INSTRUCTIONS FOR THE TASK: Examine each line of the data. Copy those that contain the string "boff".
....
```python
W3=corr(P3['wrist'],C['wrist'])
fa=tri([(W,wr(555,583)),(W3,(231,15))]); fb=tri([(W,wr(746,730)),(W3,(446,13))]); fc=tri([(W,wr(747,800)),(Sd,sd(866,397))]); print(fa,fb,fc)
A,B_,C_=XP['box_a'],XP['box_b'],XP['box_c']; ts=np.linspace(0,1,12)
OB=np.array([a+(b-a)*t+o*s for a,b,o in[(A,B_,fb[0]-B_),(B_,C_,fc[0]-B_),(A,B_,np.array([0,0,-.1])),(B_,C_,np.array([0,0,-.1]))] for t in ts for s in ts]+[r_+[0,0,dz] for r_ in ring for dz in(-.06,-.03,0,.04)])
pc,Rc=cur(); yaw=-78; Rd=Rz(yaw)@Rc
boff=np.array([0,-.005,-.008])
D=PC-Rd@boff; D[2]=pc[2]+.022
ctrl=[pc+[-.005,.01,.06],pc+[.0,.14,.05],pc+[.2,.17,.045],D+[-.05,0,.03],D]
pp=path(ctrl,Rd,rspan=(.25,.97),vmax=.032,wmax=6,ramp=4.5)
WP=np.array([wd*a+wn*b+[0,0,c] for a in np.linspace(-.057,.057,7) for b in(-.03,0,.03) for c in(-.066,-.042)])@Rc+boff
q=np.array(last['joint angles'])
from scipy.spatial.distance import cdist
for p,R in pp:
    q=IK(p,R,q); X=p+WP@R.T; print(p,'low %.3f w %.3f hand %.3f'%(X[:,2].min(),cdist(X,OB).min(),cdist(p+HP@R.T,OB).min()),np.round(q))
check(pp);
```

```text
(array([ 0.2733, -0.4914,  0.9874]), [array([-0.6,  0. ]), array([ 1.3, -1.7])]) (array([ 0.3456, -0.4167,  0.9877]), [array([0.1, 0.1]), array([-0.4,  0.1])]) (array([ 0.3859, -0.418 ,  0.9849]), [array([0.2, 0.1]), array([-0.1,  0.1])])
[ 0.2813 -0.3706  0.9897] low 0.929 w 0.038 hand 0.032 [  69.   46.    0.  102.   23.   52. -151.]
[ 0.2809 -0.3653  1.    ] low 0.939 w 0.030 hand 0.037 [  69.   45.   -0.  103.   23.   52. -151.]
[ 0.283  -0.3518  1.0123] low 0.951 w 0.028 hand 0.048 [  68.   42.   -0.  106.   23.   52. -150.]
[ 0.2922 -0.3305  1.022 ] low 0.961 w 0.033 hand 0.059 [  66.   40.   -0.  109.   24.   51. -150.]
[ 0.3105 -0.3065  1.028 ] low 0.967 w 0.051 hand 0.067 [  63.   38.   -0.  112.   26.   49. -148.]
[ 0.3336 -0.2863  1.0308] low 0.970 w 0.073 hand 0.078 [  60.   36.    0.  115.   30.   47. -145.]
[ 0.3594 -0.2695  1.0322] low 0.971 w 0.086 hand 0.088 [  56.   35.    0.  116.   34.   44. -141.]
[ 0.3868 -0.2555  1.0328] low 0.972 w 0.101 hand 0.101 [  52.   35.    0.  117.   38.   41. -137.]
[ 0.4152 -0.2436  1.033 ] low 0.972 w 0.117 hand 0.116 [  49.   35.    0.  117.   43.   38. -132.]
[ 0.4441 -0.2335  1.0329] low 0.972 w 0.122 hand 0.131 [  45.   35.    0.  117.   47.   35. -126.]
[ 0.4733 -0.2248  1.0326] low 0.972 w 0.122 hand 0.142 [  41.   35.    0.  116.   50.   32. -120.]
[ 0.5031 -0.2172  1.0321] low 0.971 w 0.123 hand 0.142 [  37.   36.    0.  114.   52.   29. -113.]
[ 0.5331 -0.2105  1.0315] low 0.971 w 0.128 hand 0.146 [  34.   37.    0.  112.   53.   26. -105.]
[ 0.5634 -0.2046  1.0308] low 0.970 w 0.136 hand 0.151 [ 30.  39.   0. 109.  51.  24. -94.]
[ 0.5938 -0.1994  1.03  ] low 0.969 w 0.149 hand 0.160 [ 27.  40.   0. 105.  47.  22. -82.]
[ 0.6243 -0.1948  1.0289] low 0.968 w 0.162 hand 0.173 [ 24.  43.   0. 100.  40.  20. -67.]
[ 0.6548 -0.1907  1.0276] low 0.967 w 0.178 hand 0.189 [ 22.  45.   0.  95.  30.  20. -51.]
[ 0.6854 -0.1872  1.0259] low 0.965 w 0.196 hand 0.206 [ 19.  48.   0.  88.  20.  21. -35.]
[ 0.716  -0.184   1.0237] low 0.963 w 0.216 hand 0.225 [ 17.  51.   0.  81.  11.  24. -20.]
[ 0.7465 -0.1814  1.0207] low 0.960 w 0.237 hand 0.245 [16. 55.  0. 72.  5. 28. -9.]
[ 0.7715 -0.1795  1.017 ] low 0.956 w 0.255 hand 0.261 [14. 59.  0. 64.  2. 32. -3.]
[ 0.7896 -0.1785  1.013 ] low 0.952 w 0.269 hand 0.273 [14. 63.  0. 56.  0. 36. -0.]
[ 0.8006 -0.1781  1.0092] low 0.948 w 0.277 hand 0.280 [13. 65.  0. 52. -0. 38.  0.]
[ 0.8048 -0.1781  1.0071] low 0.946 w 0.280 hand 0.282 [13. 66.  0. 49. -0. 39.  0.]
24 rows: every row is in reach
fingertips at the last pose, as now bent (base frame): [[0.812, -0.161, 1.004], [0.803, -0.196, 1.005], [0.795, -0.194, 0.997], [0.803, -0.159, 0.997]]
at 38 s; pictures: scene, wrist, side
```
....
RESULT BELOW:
boff=np.array([0,-.005,-.008])
D=PC-Rd@boff; D[2]=pc[2]+.022
WP=np.array([wd*a+wn*b+[0,0,c] for a in np.linspace(-.057,.057,7) for b in(-.03,0,.03) for c in(-.066,-.042)])@Rc+boff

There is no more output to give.